Thursday, January 4, 2018

GALINA SEDOVA. A CHAPTER ON BULGAKOV. DXVII



Who is Who in Master?
Nikolai Stepanovich Gumilev.
Posting #3.


There is a monastery on the desolate sea,
Built of white stone, with golden domes,
It’s lit with glory everlasting,
There would I like to go to, leaving the deceiving world,
To look at the breadth of the water, breadth of the sky,
In that golden and white monastery!

N. S. Gumilev. Iambic Pentameters.


Bulgakov’s Margarita explains her shortcomings by her inability to have children. Thus Bulgakov promotes maternity to the highest rank of value in a woman.
Undoubtedly, Gumilev sees the highest worth of his life in his military service, about which he is writing with such rapture in his poem Iambic Pentameters:

Soldiers were singing and the words
Were indistinct, grasped by the heart:
March forward, fast! If it’s the grave, so be it!
Our bed will be fresh grass,
Our canopy – green foliage.
Our ally – the archangelic force…
I went to sign up and was accepted,
They gave me a rifle and a horse…

It is through his military service that Gumilev feels his closeness to God. –

And since that time my soul’s been singed with happiness,
And filled with merriment,
With clarity, with wisdom,
It converses with the stars about God,
It hears the voice of God in alarm calls,
And calls its roads God’s roads.

Therefore, the end of this poem is not surprising to the reader:

There is a monastery on the desolate sea,
Built of white stone, with golden domes,
It’s lit with glory everlasting,
There would I like to go to, leaving the deceiving world,
To look at the breadth of the water, breadth of the sky,
In that golden and white monastery!

This poem is dated 1912-1915.
Such an ending notwithstanding, Bulgakov chooses not a monastery, but Rest, for master and his Margarita, because all three poets whose features are undoubtedly present in master, that is, N. S. Gumilev, A. A. Blok, and Andrei Bely, were married at the time of their death.

***


Within the spy novel master has been most likely stabbed to death with Azazello’s knife, as in the basement scene master is grasping for a knife.

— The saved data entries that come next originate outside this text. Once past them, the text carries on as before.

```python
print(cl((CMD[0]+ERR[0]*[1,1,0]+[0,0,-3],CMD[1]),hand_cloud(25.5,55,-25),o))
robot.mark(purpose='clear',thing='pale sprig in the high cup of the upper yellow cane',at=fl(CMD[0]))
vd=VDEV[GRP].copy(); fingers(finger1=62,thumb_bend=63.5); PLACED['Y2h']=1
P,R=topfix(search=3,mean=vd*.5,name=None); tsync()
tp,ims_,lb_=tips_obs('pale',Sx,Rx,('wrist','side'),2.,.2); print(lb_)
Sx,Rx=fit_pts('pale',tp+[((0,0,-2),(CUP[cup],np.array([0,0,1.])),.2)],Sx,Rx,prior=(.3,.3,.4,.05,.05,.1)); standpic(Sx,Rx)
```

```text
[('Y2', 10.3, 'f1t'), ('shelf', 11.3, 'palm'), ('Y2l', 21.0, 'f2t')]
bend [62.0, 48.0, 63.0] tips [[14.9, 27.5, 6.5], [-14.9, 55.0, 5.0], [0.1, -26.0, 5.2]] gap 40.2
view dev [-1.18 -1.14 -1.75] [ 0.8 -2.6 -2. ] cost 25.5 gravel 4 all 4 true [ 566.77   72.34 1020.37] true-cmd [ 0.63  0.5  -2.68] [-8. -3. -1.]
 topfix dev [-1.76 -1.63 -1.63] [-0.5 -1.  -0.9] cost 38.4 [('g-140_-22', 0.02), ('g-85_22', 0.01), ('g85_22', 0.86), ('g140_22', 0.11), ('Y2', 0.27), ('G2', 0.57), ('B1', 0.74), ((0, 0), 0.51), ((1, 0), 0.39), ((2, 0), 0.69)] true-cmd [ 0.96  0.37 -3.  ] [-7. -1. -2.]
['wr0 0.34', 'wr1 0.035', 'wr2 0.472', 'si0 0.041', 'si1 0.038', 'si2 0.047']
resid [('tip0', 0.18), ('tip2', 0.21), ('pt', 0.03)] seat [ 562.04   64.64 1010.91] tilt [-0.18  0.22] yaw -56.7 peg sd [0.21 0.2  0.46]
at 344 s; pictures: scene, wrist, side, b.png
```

Poisoner! – was the last thing master had the time to shout. He wanted to grab a knife from the table, to stab Azazello with it, but his hand helplessly slid off the tablecloth; everything surrounding master in the basement was now colored black and then disappeared altogether. He fell backwards, and in his fall, cut the skin of his temple against the corner of the bureau’s board.”

There is another small detail which points to such an end for master. He tells Ivan at the psychiatric clinic that after Margarita had started visiting him in his basement apartment, knife sharpeners made a habit of coming to his place, offering their trade. Bulgakov draws the reader’s attention to this fact by a triple repetition of the word “sharpen” in one very short paragraph:

A sharpener? But who would need a sharpener in our place? To sharpen what? What knives?

It seems most likely that master could be stabbed to death in his basement, so that there would not be a suspicion that he had been actually poisoned with wine.

After telling Ivan about his once happy life, master feels very sick at the psychiatric clinic, and he dies of heart failure.
Margarita also dies of a heart attack in her mansion, which is another indication of the fact that master had actually invented the whole affair and the woman herself, which is one of my subjects in my chapter Strangers in the Night, in other words, a look at Bulgakov’s Master and Margarita as a psychological thriller.
Also in the spy novel Margarita was poisoned inside her mansion, and not in master’s basement, so that no suspicions would be raised.
It is only in the fantastical novel that they both die of wine poisoning inside master’s basement apartment.

With regard to these poisonings and stabbings, this idea must have come, as I have already written, from Gumilev’s impromptu play “Love-Poisoner,” where, of the two hapless lovers, she poisons herself and he stabs himself with a knife. (Compare this to Romeo drinking poison, and Juliet stabbing herself with Romeo’s knife. However, see Gleb Petrovich Struve for the memoirs of Mme. Nevedomskaya.)

There is therefore a reason why in the Theatrical Novel Bulgakov draws such attention to several deaths in Maksudov’s play Black Snow, where the main character Bakhtin most likely shoots himself because of his fiancée’s infidelity. Where Bulgakov goes to great lengths in the argument with the director whether Bakhtin will stab himself, as Ivan Vasilievich wants, or shoot himself, as Maksudov has written.
Also, which is even stranger, the play begins with a man being shot in the back from a rifle, but once again Bulgakov reduces this killing as well to a knife. The man falls down on his back, as though he had been stabbed in the chest.
There is a duel there too, into the bargain, in which two men are supposed to shoot at each other, but Bulgakov enters into a lengthy contemplation about Ivan Vasilievich’s insistence that it must be a sword duel, taking place, mind you, in the 20th century!
All these killings, the duel and the suicide are important because the Theatrical Novel is, in my own words, a Dress Rehearsal for Master and Margarita.